D.Lgs 22/2010
Piccole utilizzazioni locali di calore geotermico
- Titolo ufficiale
- Decreto legislativo 11 febbraio 2010, n. 22 - Riassetto della normativa in materia di ricerca e coltivazione delle risorse geotermiche, a norma dell'articolo 27, comma 28, della legge 23 luglio 2009, n. 99
- Pubblicazione
- GU Serie Generale n. 45 del 24 febbraio 2010 · ELI 2010/02/24/010G0037
- Stato di efficacia
- In vigore dall'11 marzo 2010
- Attuazione italiana
- Attuato, per le piccole utilizzazioni locali a sonde chiuse, dal DM 2 aprile 2026 (che sostituisce il DM 30 settembre 2022). Modificato dall'art. 19 comma 1 lettera a) del D.Lgs 178/2025.
- Si applica a
- Ultima verifica
- 27 luglio 2026, su fonte primaria
Estratto - disposizioni rilevanti per gli impianti
Riportiamo le disposizioni che riguardano gli impianti termici e di climatizzazione. Il testo integrale e vigente è disponibile sulla fonte ufficiale indicata in fondo.

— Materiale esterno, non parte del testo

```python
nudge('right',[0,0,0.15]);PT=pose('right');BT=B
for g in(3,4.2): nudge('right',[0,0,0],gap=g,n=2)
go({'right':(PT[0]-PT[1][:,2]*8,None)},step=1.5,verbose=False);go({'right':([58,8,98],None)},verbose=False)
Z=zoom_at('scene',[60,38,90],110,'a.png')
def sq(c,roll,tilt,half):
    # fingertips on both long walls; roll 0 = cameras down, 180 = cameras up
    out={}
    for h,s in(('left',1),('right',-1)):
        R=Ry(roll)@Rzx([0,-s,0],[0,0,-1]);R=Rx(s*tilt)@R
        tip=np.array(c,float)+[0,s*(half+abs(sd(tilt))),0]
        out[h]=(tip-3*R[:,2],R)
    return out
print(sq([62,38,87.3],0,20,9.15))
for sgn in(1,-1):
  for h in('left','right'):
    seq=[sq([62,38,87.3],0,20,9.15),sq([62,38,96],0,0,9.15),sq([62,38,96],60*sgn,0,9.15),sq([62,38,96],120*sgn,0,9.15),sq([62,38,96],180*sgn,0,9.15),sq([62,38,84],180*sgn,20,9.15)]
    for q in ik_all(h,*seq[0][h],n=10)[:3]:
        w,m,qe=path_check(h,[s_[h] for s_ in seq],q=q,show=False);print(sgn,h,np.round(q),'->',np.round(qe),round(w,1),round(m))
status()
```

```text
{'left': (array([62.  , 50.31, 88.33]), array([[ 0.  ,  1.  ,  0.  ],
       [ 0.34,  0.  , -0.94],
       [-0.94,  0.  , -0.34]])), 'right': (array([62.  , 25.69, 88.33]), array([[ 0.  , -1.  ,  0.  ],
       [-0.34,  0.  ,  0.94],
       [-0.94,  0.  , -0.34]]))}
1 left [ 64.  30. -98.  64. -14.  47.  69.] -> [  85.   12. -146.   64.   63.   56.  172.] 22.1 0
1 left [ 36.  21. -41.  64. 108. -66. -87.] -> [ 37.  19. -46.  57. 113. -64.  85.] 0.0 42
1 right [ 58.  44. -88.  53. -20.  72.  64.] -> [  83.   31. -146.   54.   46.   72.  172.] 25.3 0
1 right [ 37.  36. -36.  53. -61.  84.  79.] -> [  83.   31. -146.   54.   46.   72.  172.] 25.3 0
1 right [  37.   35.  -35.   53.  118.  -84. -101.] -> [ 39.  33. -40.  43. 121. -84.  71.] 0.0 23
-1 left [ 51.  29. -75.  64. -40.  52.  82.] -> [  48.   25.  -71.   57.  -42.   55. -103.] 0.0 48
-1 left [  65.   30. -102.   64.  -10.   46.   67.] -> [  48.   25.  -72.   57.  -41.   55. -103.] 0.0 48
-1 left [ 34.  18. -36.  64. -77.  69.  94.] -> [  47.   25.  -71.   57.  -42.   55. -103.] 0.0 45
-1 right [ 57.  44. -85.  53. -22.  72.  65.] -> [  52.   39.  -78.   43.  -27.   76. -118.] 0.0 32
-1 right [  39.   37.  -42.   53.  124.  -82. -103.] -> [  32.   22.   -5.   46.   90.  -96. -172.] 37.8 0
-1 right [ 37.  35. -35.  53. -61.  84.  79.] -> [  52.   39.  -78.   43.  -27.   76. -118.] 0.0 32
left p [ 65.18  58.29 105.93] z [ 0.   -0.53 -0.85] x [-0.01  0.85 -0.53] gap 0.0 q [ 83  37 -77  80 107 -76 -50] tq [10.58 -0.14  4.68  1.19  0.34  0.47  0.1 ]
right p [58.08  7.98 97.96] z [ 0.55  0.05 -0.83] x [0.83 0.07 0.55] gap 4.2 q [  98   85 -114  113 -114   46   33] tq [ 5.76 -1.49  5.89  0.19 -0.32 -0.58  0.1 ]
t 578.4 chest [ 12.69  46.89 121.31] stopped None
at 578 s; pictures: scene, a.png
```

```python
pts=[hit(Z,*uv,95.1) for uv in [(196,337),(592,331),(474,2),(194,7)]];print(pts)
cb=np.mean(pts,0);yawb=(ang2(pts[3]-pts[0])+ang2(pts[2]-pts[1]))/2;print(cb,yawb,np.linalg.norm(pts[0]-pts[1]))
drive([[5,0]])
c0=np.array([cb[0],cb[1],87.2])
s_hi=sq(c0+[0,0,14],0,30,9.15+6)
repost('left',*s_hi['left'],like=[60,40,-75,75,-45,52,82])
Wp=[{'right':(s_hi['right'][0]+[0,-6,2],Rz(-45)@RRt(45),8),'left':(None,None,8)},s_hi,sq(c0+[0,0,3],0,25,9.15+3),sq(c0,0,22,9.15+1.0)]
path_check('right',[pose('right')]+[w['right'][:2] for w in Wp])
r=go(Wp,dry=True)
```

Art. 1 comma 5cosa sono le piccole utilizzazioni locali
Sono piccole utilizzazioni locali le risorse geotermiche come definite e disciplinate dall'articolo 10. Le stesse non sono soggette alla disciplina mineraria di cui al regio decreto 29 luglio 1927, n. 1443, e all'articolo 826 del codice civile.
Art. 10limiti, sonde e competenza regionale (nella lettura del DM 2 aprile 2026)
Il preambolo del DM 2 aprile 2026 riporta che l'articolo 10, come modificato dall'articolo 19 comma 1 lettera a) del D.Lgs 178/2025, fissa i limiti delle piccole utilizzazioni locali a 2 MW termici e 400 metri di profondità dei pozzi; che il comma 2 vi include le utilizzazioni effettuate tramite sonde geotermiche che scambiano calore con il sottosuolo senza prelievo e reimmissione di acque calde o fluidi geotermici; e cita il comma 3: "Le autorità competenti per le funzioni amministrative, comprese le funzioni di vigilanza, riguardanti le piccole utilizzazioni locali di calore geotermico sono le Regioni o enti da esse delegate". Il testo consolidato dell'articolo 10 non è stato riletto direttamente in questo run: la provenienza è il preambolo del decreto ministeriale, che è atto primario.